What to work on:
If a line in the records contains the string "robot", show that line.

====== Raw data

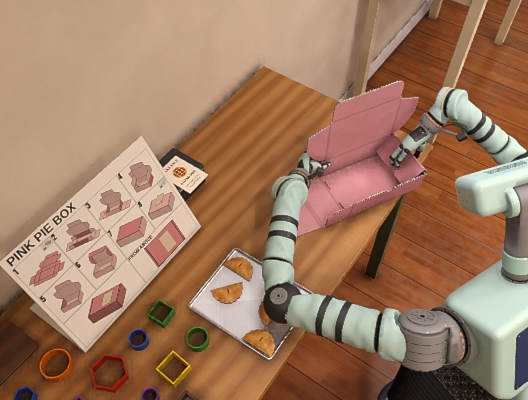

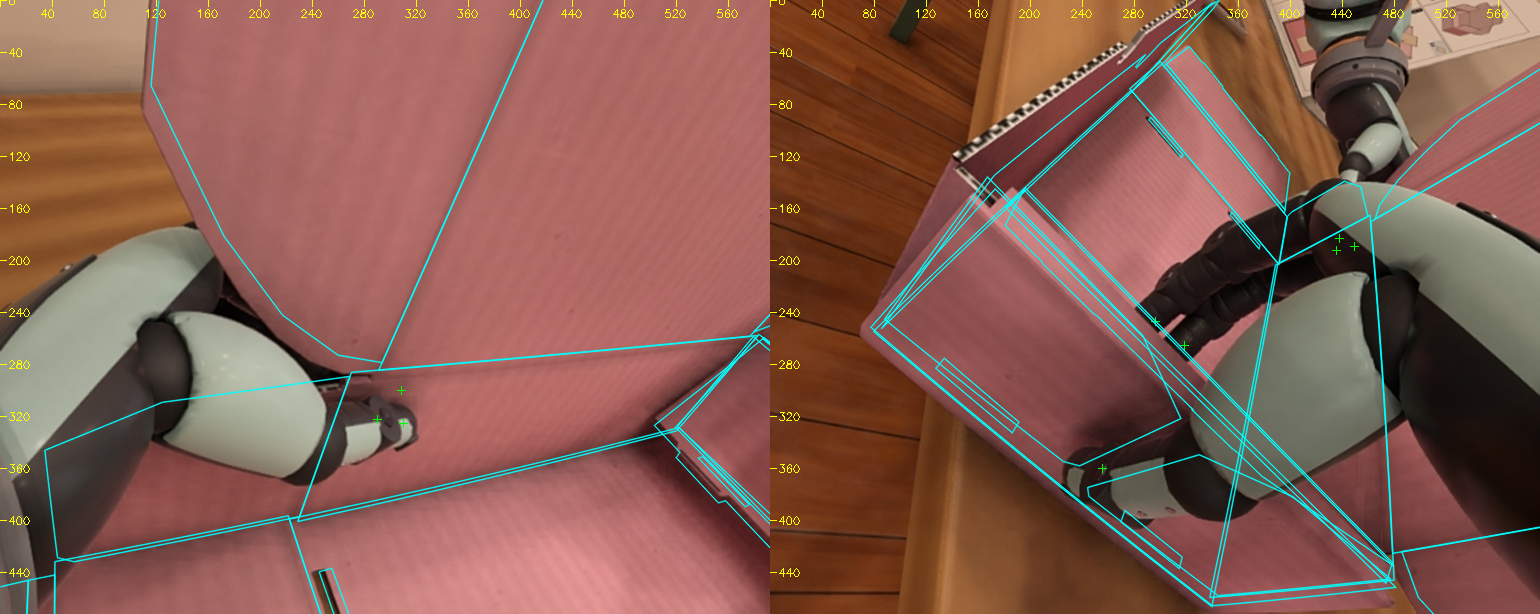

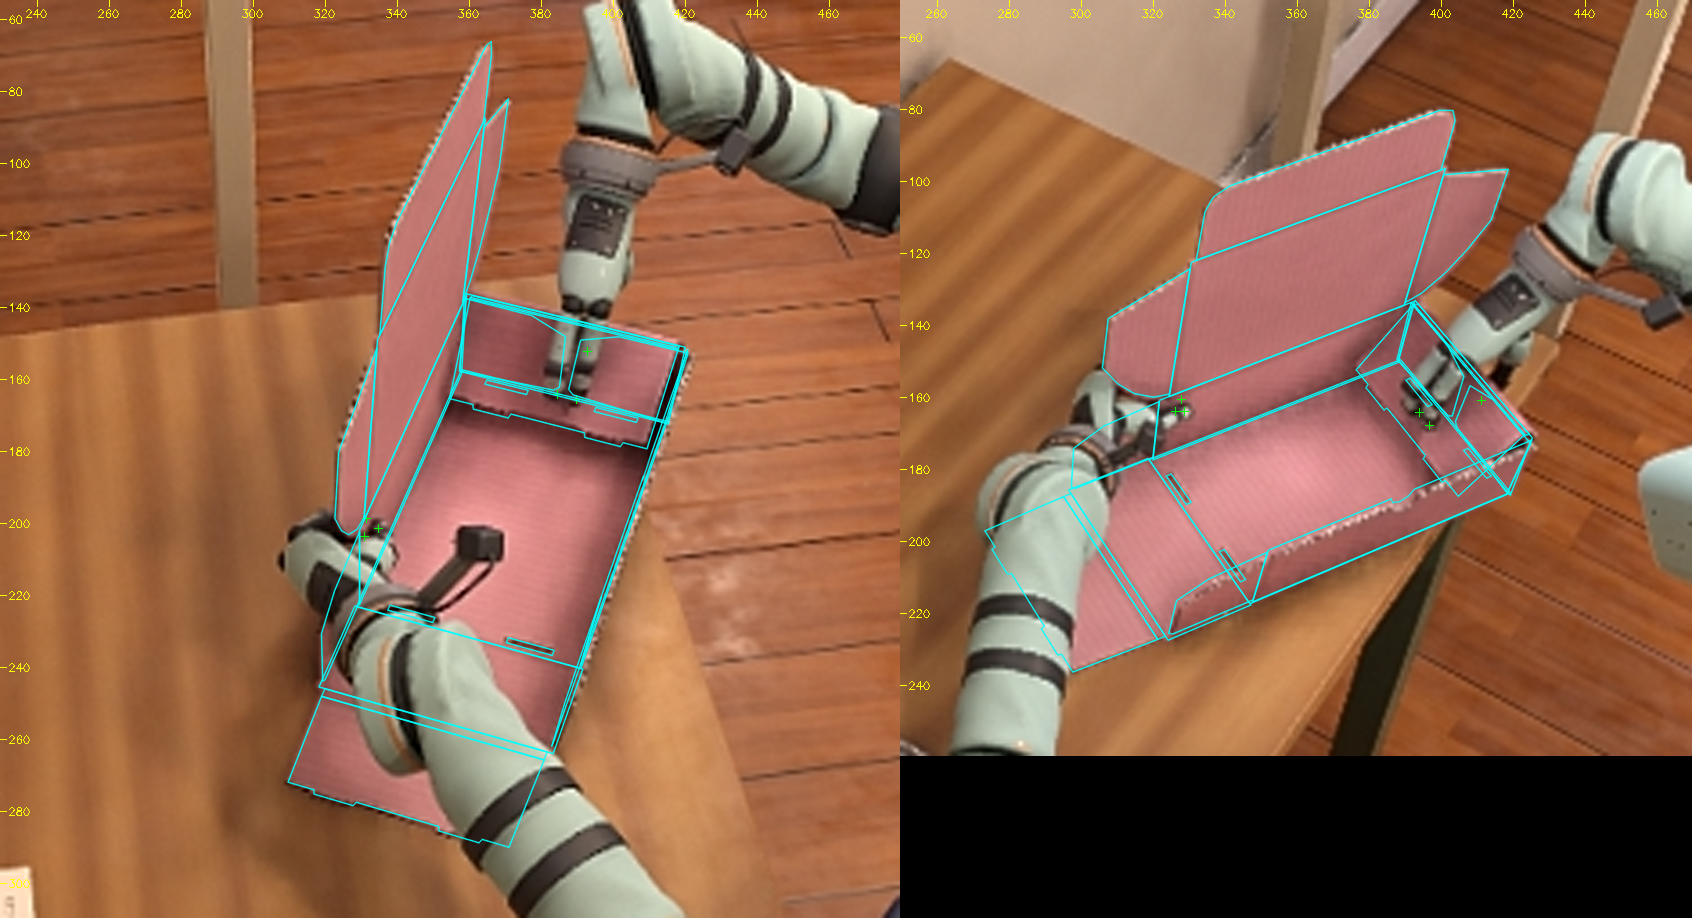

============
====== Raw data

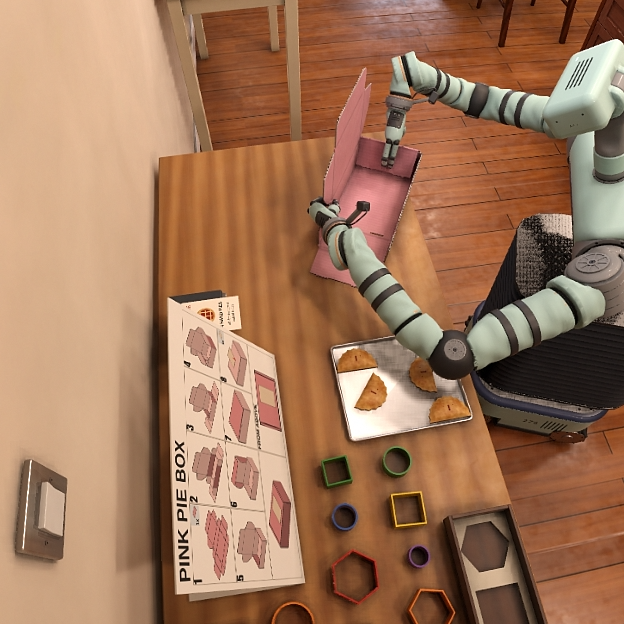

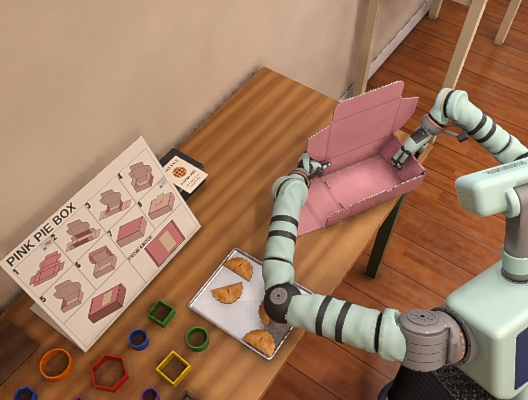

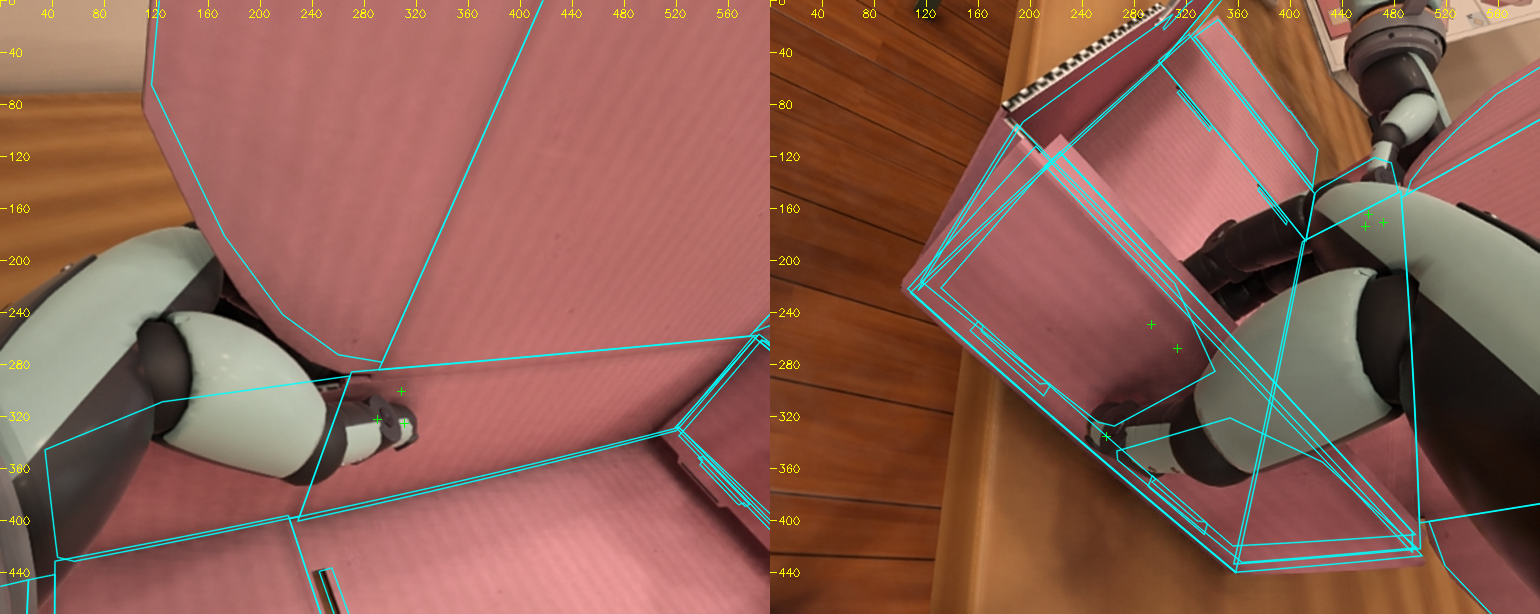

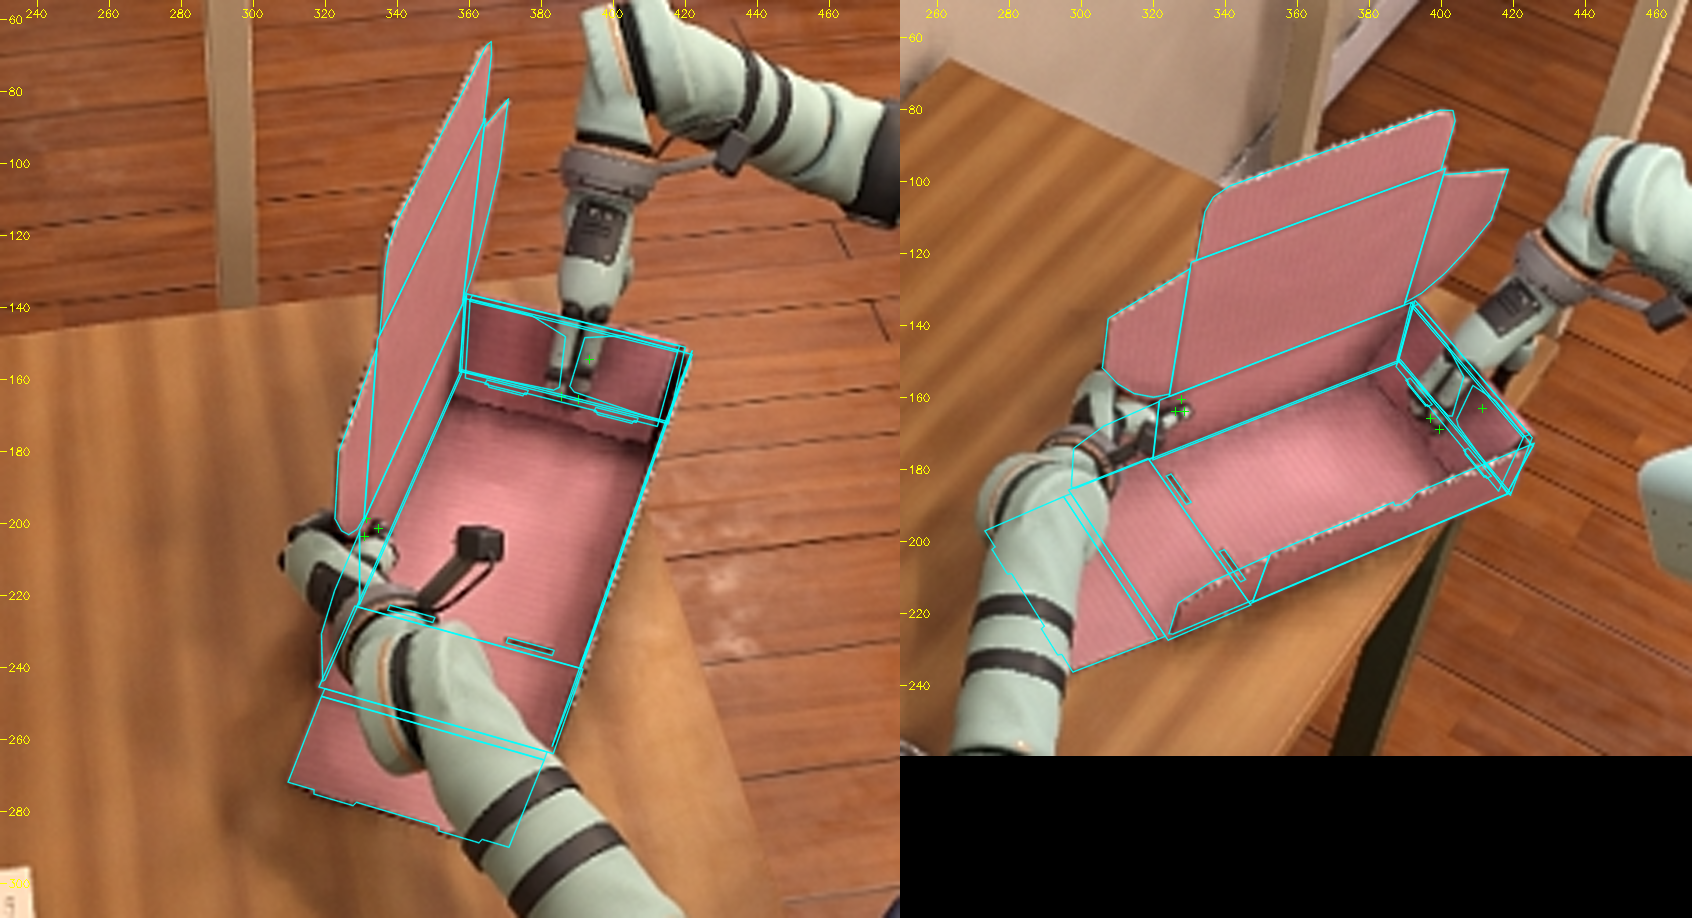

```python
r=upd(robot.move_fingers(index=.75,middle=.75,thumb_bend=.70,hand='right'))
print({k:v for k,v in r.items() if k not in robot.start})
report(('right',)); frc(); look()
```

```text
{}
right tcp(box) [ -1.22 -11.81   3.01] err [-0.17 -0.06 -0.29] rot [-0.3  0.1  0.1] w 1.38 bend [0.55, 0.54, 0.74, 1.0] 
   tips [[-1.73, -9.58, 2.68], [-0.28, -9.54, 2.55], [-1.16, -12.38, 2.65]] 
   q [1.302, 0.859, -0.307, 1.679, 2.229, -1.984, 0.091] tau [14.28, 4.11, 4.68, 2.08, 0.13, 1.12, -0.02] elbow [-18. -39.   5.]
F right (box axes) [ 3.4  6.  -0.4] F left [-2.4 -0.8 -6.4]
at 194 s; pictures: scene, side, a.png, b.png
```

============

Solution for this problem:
r=upd(robot.move_fingers(index=.75,middle=.75,thumb_bend=.70,hand='right'))
print({k:v for k,v in r.items() if k not in robot.start})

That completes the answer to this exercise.